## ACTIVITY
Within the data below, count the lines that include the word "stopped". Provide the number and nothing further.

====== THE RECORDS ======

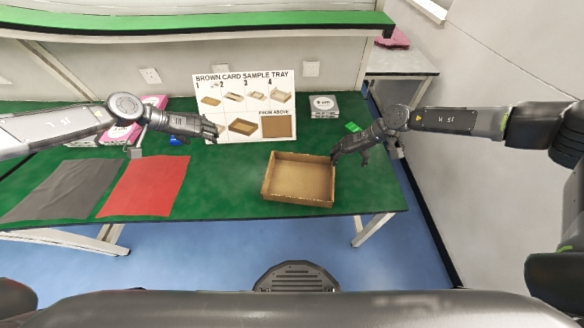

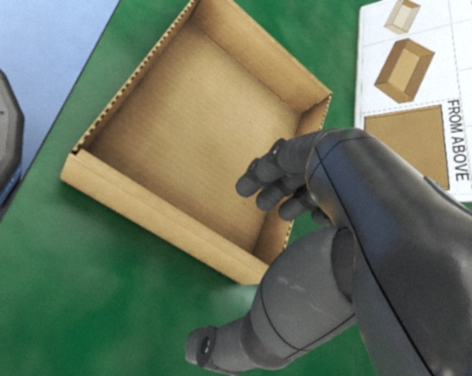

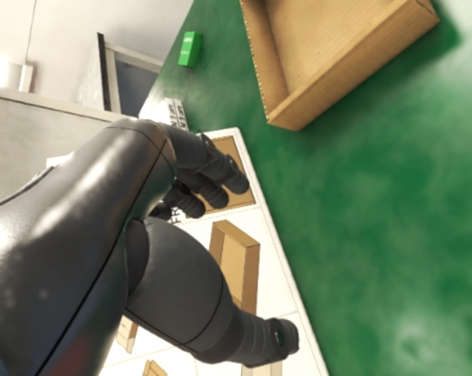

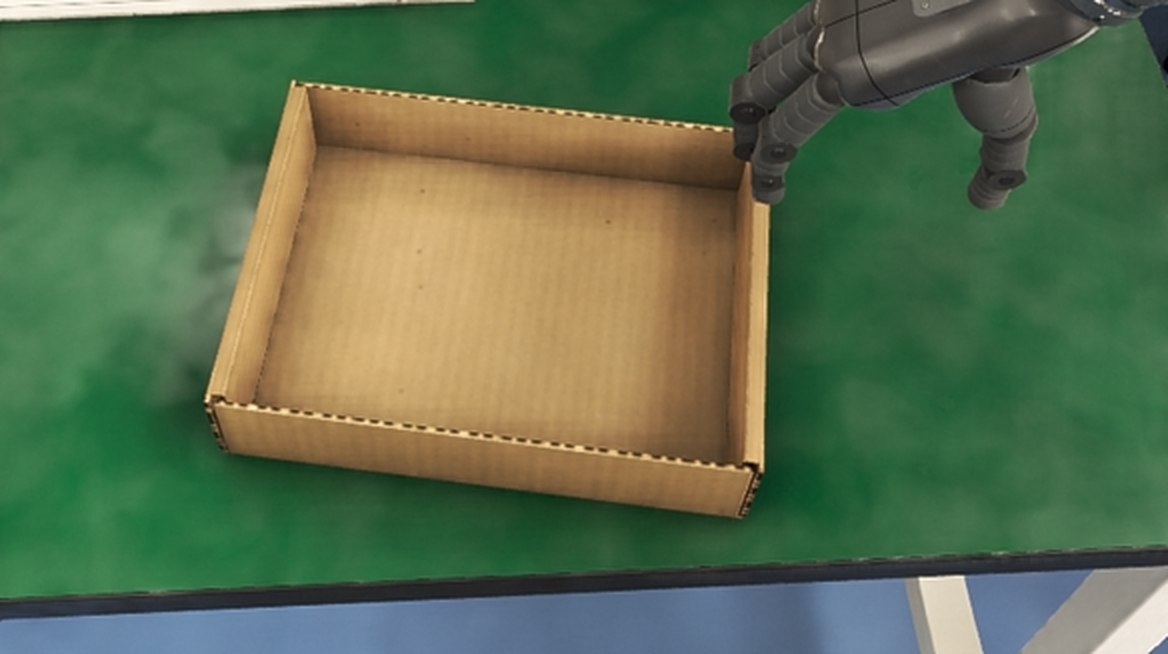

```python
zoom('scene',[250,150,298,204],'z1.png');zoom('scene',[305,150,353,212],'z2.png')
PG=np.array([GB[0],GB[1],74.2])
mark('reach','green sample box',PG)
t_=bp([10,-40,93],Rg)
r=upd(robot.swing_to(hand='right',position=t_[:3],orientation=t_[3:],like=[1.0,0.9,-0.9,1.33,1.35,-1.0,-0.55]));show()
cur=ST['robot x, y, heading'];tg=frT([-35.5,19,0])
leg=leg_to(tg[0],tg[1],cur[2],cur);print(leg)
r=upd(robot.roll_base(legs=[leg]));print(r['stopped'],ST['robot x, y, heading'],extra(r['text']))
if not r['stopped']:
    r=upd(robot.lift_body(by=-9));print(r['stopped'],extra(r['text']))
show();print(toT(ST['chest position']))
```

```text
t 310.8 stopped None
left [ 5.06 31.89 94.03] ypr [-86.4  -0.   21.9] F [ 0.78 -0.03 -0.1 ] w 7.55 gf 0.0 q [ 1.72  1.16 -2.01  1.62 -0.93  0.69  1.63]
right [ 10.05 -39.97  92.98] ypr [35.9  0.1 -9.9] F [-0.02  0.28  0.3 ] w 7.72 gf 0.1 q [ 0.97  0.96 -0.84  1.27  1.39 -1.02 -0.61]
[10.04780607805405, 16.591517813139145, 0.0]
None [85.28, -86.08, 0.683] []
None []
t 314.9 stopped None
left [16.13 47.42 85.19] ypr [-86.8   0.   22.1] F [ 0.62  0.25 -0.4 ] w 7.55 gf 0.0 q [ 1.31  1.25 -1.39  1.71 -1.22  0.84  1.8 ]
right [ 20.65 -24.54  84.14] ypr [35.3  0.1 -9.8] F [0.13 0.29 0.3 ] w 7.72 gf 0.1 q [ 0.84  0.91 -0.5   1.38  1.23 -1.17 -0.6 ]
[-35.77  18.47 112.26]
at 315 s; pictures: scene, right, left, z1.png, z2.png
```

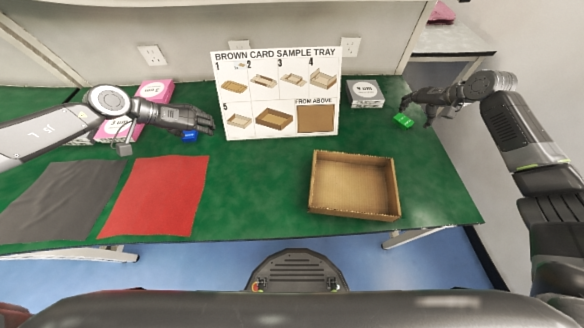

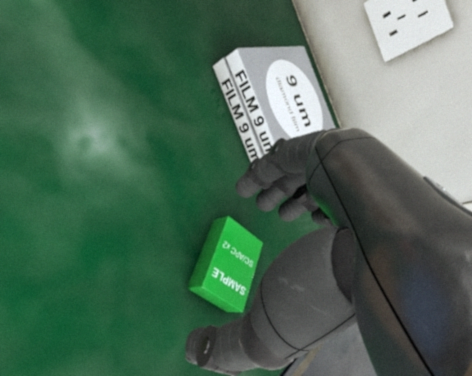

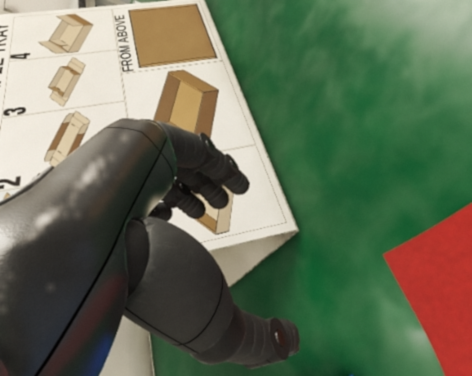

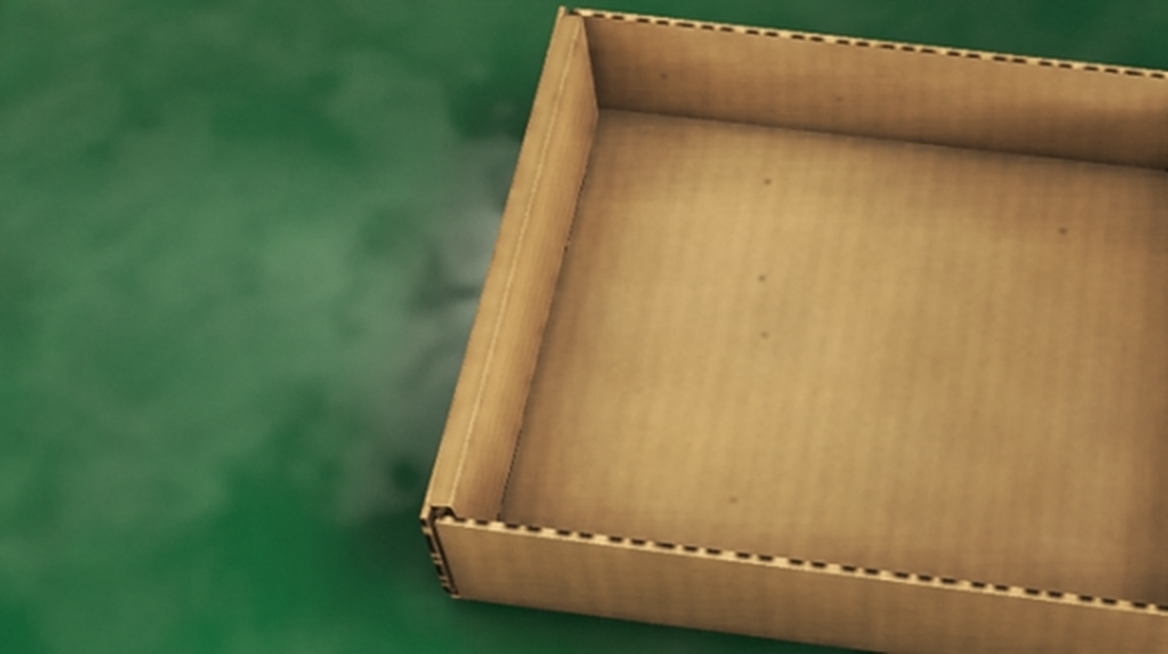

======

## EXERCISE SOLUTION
5